With the philosophy of "Selling kindness and inspiration to earn smiles and gratitude, and making it a source of sustenance for everyone," and embodying the slogan, "Focusing on '1' and walking the royal road of commerce, we will become happy together with our customers," we have created one unique product after another that makes the world a more convenient place.
A major strength of our company is our ability to directly communicate the appeal of our products to consumers by handling everything from planning and development to sales ourselves. This allows us to directly convey the developers' intentions and the product's appeal to consumers, and establish a system that enables us to quickly feed back primary market information into product development.
Issues before introducing generative AI
Since going public, we have seen a surge in non-sales-related tasks, such as audit compliance, strengthening governance, and establishing J-SOX compliance and double-check systems. As a result, internal resources have not been adequately allocated to product development and sales activities, making it difficult to conduct business with speed.
Furthermore, the organization's growth and increased employee turnover have revealed a problem: the know-how and demonstration sales culture, which had been accumulated on an individual basis, are not easily passed on to new employees. This creates a vicious cycle where it takes time to translate this knowledge into manuals and documents, delaying the integration of new employees into productive workforce members.

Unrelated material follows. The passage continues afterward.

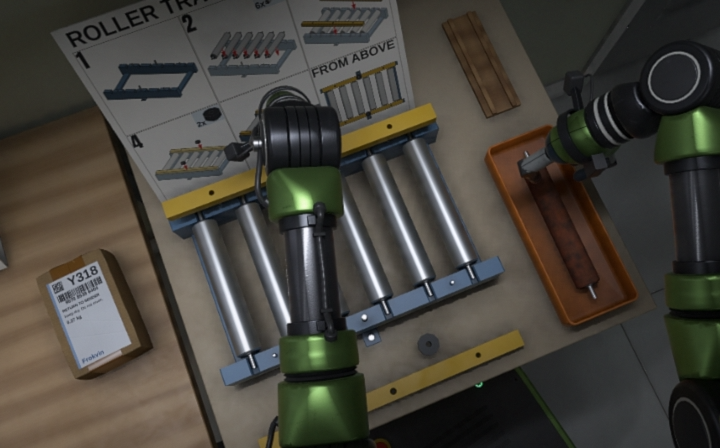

Thus, the company continued to face a situation where it could not allocate sufficient resources to what it should have prioritized: "creating marketable products" and "passing on on-the-ground expertise," potentially impacting its competitiveness.
Benefits of using generative AI
To address these challenges, we have fully implemented generative AI. The first significant improvement is the speed from product development to sales preparation. This process, which previously took more than six months, has been drastically shortened.
We trained AI with the know-how and sales pitches accumulated within the company to automatically generate scripts for demonstrations. This allowed us to reallocate human resources to other tasks and significantly reduced the effort required to create materials.
Furthermore, by utilizing chatbots for internal knowledge sharing, previously individualized information has become visible, creating an environment where anyone can perform their duties at a consistent level. This has improved the speed of training new employees, achieving a balance between the quality and efficiency of education.
Future outlook
Our future goal is to establish an "AI-powered e-commerce system" utilizing generative AI. We envision a system where a staff member inputs product information into the AI, which automatically generates sales scripts and provides end-to-end support for online sales.
Furthermore, with an eye on reducing losses due to excess inventory and the environmental impact, we are exploring a shift to a build-to-order business model. Having previously experienced the disposal of 900 million yen worth of inventory due to the COVID-19 pandemic, we have reaffirmed the importance of "the ability to sell out" and are working on highly accurate sales forecasts using AI and optimizing market launch timing.
Ultimately, we aim to create an organization where all employees can focus on creative and valuable work, by utilizing generative AI not merely as a tool, but as a means to extend human capabilities.